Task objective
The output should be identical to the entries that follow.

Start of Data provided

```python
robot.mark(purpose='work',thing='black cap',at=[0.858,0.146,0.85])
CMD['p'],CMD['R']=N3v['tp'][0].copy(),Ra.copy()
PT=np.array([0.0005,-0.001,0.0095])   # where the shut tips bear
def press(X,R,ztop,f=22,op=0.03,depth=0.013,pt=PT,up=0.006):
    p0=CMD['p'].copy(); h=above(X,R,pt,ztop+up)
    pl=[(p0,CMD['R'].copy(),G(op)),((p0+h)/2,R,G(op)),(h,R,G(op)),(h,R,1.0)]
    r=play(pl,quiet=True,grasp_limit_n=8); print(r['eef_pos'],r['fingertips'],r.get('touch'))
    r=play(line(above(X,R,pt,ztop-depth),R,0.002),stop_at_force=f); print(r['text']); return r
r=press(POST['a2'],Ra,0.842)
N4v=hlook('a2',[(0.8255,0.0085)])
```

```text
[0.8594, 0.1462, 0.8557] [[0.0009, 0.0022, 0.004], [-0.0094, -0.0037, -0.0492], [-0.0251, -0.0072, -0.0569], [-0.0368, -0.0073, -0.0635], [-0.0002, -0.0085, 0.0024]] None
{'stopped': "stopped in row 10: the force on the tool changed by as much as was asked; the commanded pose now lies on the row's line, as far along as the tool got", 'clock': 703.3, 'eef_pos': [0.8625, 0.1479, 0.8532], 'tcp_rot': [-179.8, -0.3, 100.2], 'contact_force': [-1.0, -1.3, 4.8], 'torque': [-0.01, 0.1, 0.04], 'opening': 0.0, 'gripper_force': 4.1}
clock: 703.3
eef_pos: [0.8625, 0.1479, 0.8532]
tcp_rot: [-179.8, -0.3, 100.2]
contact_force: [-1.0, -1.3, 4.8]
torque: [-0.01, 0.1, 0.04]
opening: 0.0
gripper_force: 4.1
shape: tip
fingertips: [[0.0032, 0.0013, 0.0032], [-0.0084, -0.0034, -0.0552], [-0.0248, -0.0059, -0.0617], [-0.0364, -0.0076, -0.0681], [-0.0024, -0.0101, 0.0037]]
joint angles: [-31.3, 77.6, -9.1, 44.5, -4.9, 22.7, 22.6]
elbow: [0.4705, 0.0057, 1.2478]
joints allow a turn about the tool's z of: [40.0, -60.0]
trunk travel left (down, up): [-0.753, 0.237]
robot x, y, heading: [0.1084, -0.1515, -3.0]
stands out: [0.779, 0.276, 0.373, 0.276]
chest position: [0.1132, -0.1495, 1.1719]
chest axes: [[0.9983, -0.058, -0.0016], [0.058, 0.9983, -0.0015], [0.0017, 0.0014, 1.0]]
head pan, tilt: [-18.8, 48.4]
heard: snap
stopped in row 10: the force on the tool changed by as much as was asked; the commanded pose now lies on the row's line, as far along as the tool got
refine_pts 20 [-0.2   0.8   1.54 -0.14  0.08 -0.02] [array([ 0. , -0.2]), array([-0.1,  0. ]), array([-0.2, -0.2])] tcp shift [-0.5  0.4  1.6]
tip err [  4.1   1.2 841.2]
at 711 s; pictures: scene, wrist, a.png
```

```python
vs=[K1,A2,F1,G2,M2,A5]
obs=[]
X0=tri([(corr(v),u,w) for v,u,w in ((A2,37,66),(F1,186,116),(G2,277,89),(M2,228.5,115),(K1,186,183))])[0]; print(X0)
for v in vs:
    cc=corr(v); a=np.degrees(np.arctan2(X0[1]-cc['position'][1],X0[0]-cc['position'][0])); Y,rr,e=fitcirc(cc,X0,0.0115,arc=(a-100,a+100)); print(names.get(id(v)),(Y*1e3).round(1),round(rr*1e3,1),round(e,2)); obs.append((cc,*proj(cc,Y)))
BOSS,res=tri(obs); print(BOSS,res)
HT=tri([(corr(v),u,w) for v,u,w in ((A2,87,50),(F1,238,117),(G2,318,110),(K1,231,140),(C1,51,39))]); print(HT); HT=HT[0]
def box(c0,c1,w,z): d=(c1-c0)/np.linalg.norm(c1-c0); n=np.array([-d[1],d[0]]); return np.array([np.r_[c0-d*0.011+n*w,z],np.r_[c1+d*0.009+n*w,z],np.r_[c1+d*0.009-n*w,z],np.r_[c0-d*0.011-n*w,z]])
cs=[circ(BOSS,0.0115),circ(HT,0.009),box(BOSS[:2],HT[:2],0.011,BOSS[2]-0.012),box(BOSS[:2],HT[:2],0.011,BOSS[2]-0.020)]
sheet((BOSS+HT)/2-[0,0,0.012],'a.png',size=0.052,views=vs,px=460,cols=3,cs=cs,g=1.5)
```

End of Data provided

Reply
```python
robot.mark(purpose='work',thing='black cap',at=[0.858,0.146,0.85])
CMD['p'],CMD['R']=N3v['tp'][0].copy(),Ra.copy()
PT=np.array([0.0005,-0.001,0.0095])   # where the shut tips bear
def press(X,R,ztop,f=22,op=0.03,depth=0.013,pt=PT,up=0.006):
    p0=CMD['p'].copy(); h=above(X,R,pt,ztop+up)
    pl=[(p0,CMD['R'].copy(),G(op)),((p0+h)/2,R,G(op)),(h,R,G(op)),(h,R,1.0)]
    r=play(pl,quiet=True,grasp_limit_n=8); print(r['eef_pos'],r['fingertips'],r.get('touch'))
    r=play(line(above(X,R,pt,ztop-depth),R,0.002),stop_at_force=f); print(r['text']); return r
r=press(POST['a2'],Ra,0.842)
N4v=hlook('a2',[(0.8255,0.0085)])
```

```text
[0.8594, 0.1462, 0.8557] [[0.0009, 0.0022, 0.004], [-0.0094, -0.0037, -0.0492], [-0.0251, -0.0072, -0.0569], [-0.0368, -0.0073, -0.0635], [-0.0002, -0.0085, 0.0024]] None
{'stopped': "stopped in row 10: the force on the tool changed by as much as was asked; the commanded pose now lies on the row's line, as far along as the tool got", 'clock': 703.3, 'eef_pos': [0.8625, 0.1479, 0.8532], 'tcp_rot': [-179.8, -0.3, 100.2], 'contact_force': [-1.0, -1.3, 4.8], 'torque': [-0.01, 0.1, 0.04], 'opening': 0.0, 'gripper_force': 4.1}
clock: 703.3
eef_pos: [0.8625, 0.1479, 0.8532]
tcp_rot: [-179.8, -0.3, 100.2]
contact_force: [-1.0, -1.3, 4.8]
torque: [-0.01, 0.1, 0.04]
opening: 0.0
gripper_force: 4.1
shape: tip
fingertips: [[0.0032, 0.0013, 0.0032], [-0.0084, -0.0034, -0.0552], [-0.0248, -0.0059, -0.0617], [-0.0364, -0.0076, -0.0681], [-0.0024, -0.0101, 0.0037]]
joint angles: [-31.3, 77.6, -9.1, 44.5, -4.9, 22.7, 22.6]
elbow: [0.4705, 0.0057, 1.2478]
joints allow a turn about the tool's z of: [40.0, -60.0]
trunk travel left (down, up): [-0.753, 0.237]
robot x, y, heading: [0.1084, -0.1515, -3.0]
stands out: [0.779, 0.276, 0.373, 0.276]
chest position: [0.1132, -0.1495, 1.1719]
chest axes: [[0.9983, -0.058, -0.0016], [0.058, 0.9983, -0.0015], [0.0017, 0.0014, 1.0]]
head pan, tilt: [-18.8, 48.4]
heard: snap
stopped in row 10: the force on the tool changed by as much as was asked; the commanded pose now lies on the row's line, as far along as the tool got
refine_pts 20 [-0.2   0.8   1.54 -0.14  0.08 -0.02] [array([ 0. , -0.2]), array([-0.1,  0. ]), array([-0.2, -0.2])] tcp shift [-0.5  0.4  1.6]
tip err [  4.1   1.2 841.2]
at 711 s; pictures: scene, wrist, a.png
```

```python
vs=[K1,A2,F1,G2,M2,A5]
obs=[]
X0=tri([(corr(v),u,w) for v,u,w in ((A2,37,66),(F1,186,116),(G2,277,89),(M2,228.5,115),(K1,186,183))])[0]; print(X0)
for v in vs:
    cc=corr(v); a=np.degrees(np.arctan2(X0[1]-cc['position'][1],X0[0]-cc['position'][0])); Y,rr,e=fitcirc(cc,X0,0.0115,arc=(a-100,a+100)); print(names.get(id(v)),(Y*1e3).round(1),round(rr*1e3,1),round(e,2)); obs.append((cc,*proj(cc,Y)))
BOSS,res=tri(obs); print(BOSS,res)
HT=tri([(corr(v),u,w) for v,u,w in ((A2,87,50),(F1,238,117),(G2,318,110),(K1,231,140),(C1,51,39))]); print(HT); HT=HT[0]
def box(c0,c1,w,z): d=(c1-c0)/np.linalg.norm(c1-c0); n=np.array([-d[1],d[0]]); return np.array([np.r_[c0-d*0.011+n*w,z],np.r_[c1+d*0.009+n*w,z],np.r_[c1+d*0.009-n*w,z],np.r_[c0-d*0.011-n*w,z]])
cs=[circ(BOSS,0.0115),circ(HT,0.009),box(BOSS[:2],HT[:2],0.011,BOSS[2]-0.012),box(BOSS[:2],HT[:2],0.011,BOSS[2]-0.020)]
sheet((BOSS+HT)/2-[0,0,0.012],'a.png',size=0.052,views=vs,px=460,cols=3,cs=cs,g=1.5)
```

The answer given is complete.